First Trailer for Paul Greengrass' Utøya Island Shooting Film '22 July'

September 4, 2018
Source: YouTube

22 July Trailer

"The true story of a day that started like any other." Netflix has debuted the first official trailer for a film titled 22 July, the latest feature by action director Paul Greengrass. The film is premiering tomorrow at the Venice Film Festival before playing at TIFF, which is why this trailer is out now. 22 July tells the true story of the aftermath of Norway's deadliest terrorist attack. On 22 July 2011, 77 people were killed when a far-right extremist detonated a car bomb in Oslo before carrying out a mass shooting at a leadership camp for teens. 22 July uses the lens of one survivor's physical and emotional journey to portray the country's path to healing and reconciliation. Earlier this year, another controversial, eye-opening film about the exact same incident - titled Utøya 22 July - played at the Berlin Film Festival to positive reviews. This one looks a bit different, but still incredibly intense and harrowing and very horrifying to watch. Have a first look below.

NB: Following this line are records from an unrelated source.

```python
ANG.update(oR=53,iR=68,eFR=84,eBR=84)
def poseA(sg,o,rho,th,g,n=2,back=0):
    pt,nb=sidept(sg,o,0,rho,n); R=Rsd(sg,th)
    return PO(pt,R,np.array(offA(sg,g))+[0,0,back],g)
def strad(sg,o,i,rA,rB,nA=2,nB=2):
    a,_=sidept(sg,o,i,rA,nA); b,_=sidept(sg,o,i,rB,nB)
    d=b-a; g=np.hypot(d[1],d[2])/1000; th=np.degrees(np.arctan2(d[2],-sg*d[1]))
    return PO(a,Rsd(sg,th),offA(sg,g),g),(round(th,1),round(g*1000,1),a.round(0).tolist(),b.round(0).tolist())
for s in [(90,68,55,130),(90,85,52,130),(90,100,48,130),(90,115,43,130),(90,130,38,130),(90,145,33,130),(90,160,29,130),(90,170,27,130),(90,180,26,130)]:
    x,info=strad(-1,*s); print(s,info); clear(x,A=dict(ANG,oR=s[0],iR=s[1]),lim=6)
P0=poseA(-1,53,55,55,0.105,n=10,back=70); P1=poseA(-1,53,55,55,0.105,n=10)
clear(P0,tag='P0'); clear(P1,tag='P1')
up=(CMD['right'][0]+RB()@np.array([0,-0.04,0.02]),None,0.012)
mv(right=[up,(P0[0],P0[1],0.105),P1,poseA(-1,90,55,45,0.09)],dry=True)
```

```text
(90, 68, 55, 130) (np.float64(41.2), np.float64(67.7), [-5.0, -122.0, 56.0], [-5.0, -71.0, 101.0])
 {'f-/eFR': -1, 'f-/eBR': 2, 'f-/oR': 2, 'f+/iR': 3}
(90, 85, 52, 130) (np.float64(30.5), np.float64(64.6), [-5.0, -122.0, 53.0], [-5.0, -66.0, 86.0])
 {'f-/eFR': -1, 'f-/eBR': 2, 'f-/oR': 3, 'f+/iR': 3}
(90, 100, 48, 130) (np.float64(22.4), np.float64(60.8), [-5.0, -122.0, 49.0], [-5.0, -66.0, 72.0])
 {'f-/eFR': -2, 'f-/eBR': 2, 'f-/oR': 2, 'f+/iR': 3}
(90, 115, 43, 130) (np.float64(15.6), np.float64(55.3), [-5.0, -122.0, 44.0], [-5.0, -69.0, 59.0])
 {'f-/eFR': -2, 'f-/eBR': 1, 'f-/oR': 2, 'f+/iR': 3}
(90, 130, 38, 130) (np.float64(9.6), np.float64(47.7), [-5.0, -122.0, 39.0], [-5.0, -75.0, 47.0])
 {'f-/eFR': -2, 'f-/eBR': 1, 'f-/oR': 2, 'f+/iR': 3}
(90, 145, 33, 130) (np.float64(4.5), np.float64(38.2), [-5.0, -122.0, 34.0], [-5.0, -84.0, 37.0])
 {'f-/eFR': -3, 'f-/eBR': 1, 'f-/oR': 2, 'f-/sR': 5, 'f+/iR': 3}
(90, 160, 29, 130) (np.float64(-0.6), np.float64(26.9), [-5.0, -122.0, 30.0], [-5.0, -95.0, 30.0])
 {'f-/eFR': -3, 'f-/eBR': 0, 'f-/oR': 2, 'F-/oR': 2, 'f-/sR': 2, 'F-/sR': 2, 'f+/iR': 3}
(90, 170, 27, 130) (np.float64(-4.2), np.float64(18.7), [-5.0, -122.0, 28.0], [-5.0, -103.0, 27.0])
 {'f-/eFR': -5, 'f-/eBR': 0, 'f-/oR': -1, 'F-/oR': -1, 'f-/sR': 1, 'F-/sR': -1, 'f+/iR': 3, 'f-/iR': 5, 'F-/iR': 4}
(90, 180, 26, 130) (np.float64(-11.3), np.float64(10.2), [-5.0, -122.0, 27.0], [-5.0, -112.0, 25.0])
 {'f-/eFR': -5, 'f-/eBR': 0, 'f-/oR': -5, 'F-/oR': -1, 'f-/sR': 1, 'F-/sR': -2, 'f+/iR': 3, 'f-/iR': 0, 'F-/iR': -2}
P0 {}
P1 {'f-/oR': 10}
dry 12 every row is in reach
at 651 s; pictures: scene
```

Here's the first official trailer (+ poster) for Paul Greengrass' 22 July, direct from YouTube:

22 July Poster

In Norway on 22 July 2011, right-wing terrorist Anders Behring Breivik murdered 77 young people attending a Labour Party Youth Camp on Utøya Island outside of Oslo. A three-part story. About the survivors of the attacks, the political leadership of Norway, and the lawyers involved. 22 July is directed by English filmmaker Paul Greengrass, director of the films Resurrected, The Theory of Flight, Bloody Sunday, The Bourne Supremacy, United 93, The Bourne Ultimatum, Green Zone, Captain Phillips, and Jason Bourne most recently. The screenplay is also written by Paul Greengrass, based upon the book "One of Us" by Åsne Seierstad. This is premiering at the Venice Film Festival this month. Netflix will then release 22 July in select theaters + streaming starting on October 10th later this fall. First impression? Thoughts?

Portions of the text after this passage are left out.